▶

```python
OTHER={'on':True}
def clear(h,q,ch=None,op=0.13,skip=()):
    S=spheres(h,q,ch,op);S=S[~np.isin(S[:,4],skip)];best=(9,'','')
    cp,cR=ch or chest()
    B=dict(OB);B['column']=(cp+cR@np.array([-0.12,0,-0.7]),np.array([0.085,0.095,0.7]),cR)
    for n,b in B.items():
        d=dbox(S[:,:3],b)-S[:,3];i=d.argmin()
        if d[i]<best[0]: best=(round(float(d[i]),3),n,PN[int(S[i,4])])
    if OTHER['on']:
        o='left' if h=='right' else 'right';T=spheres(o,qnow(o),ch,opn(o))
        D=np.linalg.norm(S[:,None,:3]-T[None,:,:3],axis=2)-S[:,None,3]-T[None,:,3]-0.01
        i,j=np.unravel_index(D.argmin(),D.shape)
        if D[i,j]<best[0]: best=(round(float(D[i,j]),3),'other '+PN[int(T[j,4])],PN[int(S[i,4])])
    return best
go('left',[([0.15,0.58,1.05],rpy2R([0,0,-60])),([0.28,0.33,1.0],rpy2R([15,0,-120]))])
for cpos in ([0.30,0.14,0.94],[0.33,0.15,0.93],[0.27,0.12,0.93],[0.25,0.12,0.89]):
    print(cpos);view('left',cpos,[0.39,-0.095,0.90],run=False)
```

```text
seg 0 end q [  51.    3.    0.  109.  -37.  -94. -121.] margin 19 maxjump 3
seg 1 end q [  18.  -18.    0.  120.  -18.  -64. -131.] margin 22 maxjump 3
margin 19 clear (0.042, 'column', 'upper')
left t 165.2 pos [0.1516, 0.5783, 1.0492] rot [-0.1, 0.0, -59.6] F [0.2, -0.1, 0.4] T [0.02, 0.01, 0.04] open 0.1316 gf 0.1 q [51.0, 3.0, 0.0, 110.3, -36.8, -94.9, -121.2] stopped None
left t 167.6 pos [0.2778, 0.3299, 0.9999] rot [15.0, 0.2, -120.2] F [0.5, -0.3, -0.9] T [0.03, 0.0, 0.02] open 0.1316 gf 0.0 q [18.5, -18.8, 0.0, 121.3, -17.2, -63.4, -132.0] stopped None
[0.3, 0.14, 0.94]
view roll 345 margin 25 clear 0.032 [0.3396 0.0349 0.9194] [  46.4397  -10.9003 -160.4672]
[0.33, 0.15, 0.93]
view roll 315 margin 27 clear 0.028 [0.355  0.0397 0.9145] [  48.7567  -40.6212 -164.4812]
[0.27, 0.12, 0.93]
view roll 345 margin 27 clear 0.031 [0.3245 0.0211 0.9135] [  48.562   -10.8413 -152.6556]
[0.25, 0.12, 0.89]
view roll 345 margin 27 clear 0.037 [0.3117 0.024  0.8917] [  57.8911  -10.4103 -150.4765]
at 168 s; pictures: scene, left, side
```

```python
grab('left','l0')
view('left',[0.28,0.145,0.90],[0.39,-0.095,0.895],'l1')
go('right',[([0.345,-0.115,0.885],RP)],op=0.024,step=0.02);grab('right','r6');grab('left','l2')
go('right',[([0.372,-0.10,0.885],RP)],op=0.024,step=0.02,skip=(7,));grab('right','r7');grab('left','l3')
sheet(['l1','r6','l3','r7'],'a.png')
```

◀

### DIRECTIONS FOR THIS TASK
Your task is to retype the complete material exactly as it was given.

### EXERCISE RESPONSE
```python
OTHER={'on':True}
def clear(h,q,ch=None,op=0.13,skip=()):
    S=spheres(h,q,ch,op);S=S[~np.isin(S[:,4],skip)];best=(9,'','')
    cp,cR=ch or chest()
    B=dict(OB);B['column']=(cp+cR@np.array([-0.12,0,-0.7]),np.array([0.085,0.095,0.7]),cR)
    for n,b in B.items():
        d=dbox(S[:,:3],b)-S[:,3];i=d.argmin()
        if d[i]<best[0]: best=(round(float(d[i]),3),n,PN[int(S[i,4])])
    if OTHER['on']:
        o='left' if h=='right' else 'right';T=spheres(o,qnow(o),ch,opn(o))
        D=np.linalg.norm(S[:,None,:3]-T[None,:,:3],axis=2)-S[:,None,3]-T[None,:,3]-0.01
        i,j=np.unravel_index(D.argmin(),D.shape)
        if D[i,j]<best[0]: best=(round(float(D[i,j]),3),'other '+PN[int(T[j,4])],PN[int(S[i,4])])
    return best
go('left',[([0.15,0.58,1.05],rpy2R([0,0,-60])),([0.28,0.33,1.0],rpy2R([15,0,-120]))])
for cpos in ([0.30,0.14,0.94],[0.33,0.15,0.93],[0.27,0.12,0.93],[0.25,0.12,0.89]):
    print(cpos);view('left',cpos,[0.39,-0.095,0.90],run=False)
```

```text
seg 0 end q [  51.    3.    0.  109.  -37.  -94. -121.] margin 19 maxjump 3
seg 1 end q [  18.  -18.    0.  120.  -18.  -64. -131.] margin 22 maxjump 3
margin 19 clear (0.042, 'column', 'upper')
left t 165.2 pos [0.1516, 0.5783, 1.0492] rot [-0.1, 0.0, -59.6] F [0.2, -0.1, 0.4] T [0.02, 0.01, 0.04] open 0.1316 gf 0.1 q [51.0, 3.0, 0.0, 110.3, -36.8, -94.9, -121.2] stopped None
left t 167.6 pos [0.2778, 0.3299, 0.9999] rot [15.0, 0.2, -120.2] F [0.5, -0.3, -0.9] T [0.03, 0.0, 0.02] open 0.1316 gf 0.0 q [18.5, -18.8, 0.0, 121.3, -17.2, -63.4, -132.0] stopped None
[0.3, 0.14, 0.94]
view roll 345 margin 25 clear 0.032 [0.3396 0.0349 0.9194] [  46.4397  -10.9003 -160.4672]
[0.33, 0.15, 0.93]
view roll 315 margin 27 clear 0.028 [0.355  0.0397 0.9145] [  48.7567  -40.6212 -164.4812]
[0.27, 0.12, 0.93]
view roll 345 margin 27 clear 0.031 [0.3245 0.0211 0.9135] [  48.562   -10.8413 -152.6556]
[0.25, 0.12, 0.89]
view roll 345 margin 27 clear 0.037 [0.3117 0.024  0.8917] [  57.8911  -10.4103 -150.4765]
at 168 s; pictures: scene, left, side
```

```python
grab('left','l0')
view('left',[0.28,0.145,0.90],[0.39,-0.095,0.895],'l1')
go('right',[([0.345,-0.115,0.885],RP)],op=0.024,step=0.02);grab('right','r6');grab('left','l2')
go('right',[([0.372,-0.10,0.885],RP)],op=0.024,step=0.02,skip=(7,));grab('right','r7');grab('left','l3')
sheet(['l1','r6','l3','r7'],'a.png')
```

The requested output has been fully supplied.